Identifying Cooperation for Innovation―a Comparison of Data Sources
Industry and Innovation,
The value of social network analysis is critically dependent on the comprehensive and reliable identification of actors and their relationships. We compare regional knowledge networks based on different types of data sources, namely, co-patents, co-publications, and publicly subsidized collaborative R&D projects. Moreover, by combining these three data sources, we construct a multilayer network that provides a comprehensive picture of intraregional interactions. By comparing the networks based on the data sources, we address the problems of coverage and selection bias. We observe that using only one data source leads to a severe underestimation of regional knowledge interactions, especially those of private sector firms and independent researchers.

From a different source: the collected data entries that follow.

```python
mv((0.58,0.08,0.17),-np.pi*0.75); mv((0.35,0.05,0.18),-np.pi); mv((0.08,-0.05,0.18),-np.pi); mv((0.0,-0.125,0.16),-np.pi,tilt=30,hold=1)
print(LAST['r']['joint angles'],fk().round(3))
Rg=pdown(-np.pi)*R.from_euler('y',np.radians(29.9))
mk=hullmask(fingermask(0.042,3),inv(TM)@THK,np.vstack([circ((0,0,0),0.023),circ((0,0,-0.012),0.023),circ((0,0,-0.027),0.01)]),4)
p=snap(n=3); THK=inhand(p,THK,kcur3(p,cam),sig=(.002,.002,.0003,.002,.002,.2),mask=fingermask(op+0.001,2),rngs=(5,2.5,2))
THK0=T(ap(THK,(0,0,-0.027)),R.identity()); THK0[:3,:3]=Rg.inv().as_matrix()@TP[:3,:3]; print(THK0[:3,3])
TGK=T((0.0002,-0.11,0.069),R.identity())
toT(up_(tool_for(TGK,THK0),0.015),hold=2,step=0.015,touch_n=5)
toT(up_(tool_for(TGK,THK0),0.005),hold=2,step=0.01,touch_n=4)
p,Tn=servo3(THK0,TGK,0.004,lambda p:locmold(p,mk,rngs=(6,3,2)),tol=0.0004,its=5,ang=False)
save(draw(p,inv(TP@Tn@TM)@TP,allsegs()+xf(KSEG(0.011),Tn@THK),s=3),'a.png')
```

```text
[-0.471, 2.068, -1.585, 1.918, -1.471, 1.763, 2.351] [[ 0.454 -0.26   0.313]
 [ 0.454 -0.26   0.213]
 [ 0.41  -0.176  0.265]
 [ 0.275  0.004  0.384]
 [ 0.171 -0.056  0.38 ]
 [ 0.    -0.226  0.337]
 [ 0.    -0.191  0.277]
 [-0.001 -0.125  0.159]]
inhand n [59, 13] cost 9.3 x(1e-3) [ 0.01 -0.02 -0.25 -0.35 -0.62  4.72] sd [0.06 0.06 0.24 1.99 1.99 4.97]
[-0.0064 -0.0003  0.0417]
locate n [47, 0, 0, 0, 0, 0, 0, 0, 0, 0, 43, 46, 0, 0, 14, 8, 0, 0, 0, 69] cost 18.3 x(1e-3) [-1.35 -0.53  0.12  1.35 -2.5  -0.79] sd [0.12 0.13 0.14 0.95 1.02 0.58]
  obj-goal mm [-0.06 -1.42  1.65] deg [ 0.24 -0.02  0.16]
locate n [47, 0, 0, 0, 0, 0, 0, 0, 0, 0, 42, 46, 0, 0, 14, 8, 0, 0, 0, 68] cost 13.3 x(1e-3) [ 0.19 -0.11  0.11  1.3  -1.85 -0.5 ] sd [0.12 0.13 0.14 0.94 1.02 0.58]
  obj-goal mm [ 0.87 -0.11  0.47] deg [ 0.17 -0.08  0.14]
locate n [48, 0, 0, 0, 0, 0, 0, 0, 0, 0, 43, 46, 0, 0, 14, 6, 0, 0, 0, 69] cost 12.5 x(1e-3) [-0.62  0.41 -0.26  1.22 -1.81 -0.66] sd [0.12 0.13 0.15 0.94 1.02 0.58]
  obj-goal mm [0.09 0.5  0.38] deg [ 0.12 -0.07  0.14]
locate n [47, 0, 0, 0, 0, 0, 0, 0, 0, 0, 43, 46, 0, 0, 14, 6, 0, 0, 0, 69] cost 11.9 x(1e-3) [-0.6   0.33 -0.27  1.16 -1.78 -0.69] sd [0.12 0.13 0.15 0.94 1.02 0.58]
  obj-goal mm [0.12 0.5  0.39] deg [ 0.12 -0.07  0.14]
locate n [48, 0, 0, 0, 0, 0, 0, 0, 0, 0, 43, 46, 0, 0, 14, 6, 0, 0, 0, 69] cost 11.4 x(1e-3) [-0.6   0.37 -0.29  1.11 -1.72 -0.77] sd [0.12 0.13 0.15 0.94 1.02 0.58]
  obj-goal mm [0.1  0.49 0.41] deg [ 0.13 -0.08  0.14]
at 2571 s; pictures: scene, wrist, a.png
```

What Drives Innovation Output from Subsidized R&D Cooperation? — Project-level Evidence from Germany
Using a large dataset of 406 subsidized R&D cooperation projects, we provide detailed insights into the relationship between project characteristics and innovation output. Patent applications and publications are used as measures for the innovation output of an R&D project. We find that large-firm involvement is strongly positively related with the number of patent applications, but not with the number of publications. Conversely, university involvement has positive effects on projects’ innovation output in terms of the number of publications but not in terms of patent applications. In general, projects’ funding as measure of projects’ size is an important predictor of the innovation output of R&D cooperation projects. No significant effects are found for the number of partners as (an alternative) measure of projects’ size, for spatial proximity between cooperation partners, for the involvement of a public institute for applied research, and for prior cooperation experiences. We derive conclusions for the design of R&D cooperation support schemes.
Determinants of the Efficiency of Regional Innovation Systems
Determinants of the efficiency of regional innovation systems, Regional Studies. This paper analyses differences in the efficiency of regional innovation systems. Alternative measures for the efficiency of regional innovation systems based on the concept of a knowledge production function are discussed. The empirical findings suggest that spillovers from within the private sector as well as from universities and other public research institutions have a positive effect on the efficiency of private sector research and development. It is particularly the intensity of interactions between private and public sector research and development that increases the efficiency. It is found that regions dominated by large establishments tend to be less efficient than regions with a lower average establishment size.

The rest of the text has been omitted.